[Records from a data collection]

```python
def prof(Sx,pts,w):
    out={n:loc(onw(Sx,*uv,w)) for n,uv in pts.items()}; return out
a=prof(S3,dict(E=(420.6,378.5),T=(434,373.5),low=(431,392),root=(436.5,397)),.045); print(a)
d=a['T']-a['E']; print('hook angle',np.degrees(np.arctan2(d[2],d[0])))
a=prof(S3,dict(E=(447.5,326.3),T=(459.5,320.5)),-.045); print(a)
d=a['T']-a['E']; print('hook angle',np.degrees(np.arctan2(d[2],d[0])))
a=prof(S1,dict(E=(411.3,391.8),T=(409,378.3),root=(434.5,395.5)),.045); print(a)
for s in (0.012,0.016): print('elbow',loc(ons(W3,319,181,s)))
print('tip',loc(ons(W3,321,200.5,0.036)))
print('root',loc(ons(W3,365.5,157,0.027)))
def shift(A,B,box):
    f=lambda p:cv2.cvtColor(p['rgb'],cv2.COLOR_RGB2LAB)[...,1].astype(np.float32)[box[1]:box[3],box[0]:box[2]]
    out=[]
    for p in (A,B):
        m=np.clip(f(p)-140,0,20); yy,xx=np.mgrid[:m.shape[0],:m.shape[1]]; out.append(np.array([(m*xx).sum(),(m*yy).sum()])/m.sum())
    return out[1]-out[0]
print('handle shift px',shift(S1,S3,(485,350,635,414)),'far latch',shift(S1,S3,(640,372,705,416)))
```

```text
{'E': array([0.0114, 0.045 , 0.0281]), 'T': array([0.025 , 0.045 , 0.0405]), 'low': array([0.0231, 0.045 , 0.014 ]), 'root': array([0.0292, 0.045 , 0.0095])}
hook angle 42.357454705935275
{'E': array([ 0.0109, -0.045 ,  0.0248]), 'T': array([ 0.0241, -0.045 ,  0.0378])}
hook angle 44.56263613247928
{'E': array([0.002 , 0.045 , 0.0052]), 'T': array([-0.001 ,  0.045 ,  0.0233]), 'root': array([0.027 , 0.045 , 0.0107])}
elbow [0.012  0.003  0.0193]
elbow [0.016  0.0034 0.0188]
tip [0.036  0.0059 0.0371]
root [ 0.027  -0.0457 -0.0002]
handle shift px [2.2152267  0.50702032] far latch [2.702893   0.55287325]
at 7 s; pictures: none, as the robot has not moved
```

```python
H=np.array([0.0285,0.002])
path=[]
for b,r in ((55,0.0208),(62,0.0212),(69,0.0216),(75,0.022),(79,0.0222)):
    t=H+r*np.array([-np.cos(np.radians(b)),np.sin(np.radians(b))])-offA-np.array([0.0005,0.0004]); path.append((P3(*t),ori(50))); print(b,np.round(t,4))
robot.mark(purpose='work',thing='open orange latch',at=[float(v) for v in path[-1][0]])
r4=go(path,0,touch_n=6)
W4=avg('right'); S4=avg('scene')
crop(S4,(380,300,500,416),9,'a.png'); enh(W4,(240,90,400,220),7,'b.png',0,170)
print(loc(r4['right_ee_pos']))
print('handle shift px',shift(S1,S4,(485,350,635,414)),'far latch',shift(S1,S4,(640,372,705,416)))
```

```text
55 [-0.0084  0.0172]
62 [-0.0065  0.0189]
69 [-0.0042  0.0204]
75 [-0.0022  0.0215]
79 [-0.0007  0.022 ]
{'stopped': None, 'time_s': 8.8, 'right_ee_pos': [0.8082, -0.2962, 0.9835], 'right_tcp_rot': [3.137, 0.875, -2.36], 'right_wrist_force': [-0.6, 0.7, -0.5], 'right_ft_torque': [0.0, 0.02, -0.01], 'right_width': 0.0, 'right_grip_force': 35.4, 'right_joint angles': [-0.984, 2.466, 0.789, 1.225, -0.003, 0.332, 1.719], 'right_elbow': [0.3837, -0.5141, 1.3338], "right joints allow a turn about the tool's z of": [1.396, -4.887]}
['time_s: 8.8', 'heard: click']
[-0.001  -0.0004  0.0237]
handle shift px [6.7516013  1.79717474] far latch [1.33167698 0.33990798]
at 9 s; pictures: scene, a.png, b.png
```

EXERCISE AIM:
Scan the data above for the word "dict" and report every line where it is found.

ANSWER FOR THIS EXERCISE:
a=prof(S3,dict(E=(420.6,378.5),T=(434,373.5),low=(431,392),root=(436.5,397)),.045); print(a)
a=prof(S3,dict(E=(447.5,326.3),T=(459.5,320.5)),-.045); print(a)
a=prof(S1,dict(E=(411.3,391.8),T=(409,378.3),root=(434.5,395.5)),.045); print(a)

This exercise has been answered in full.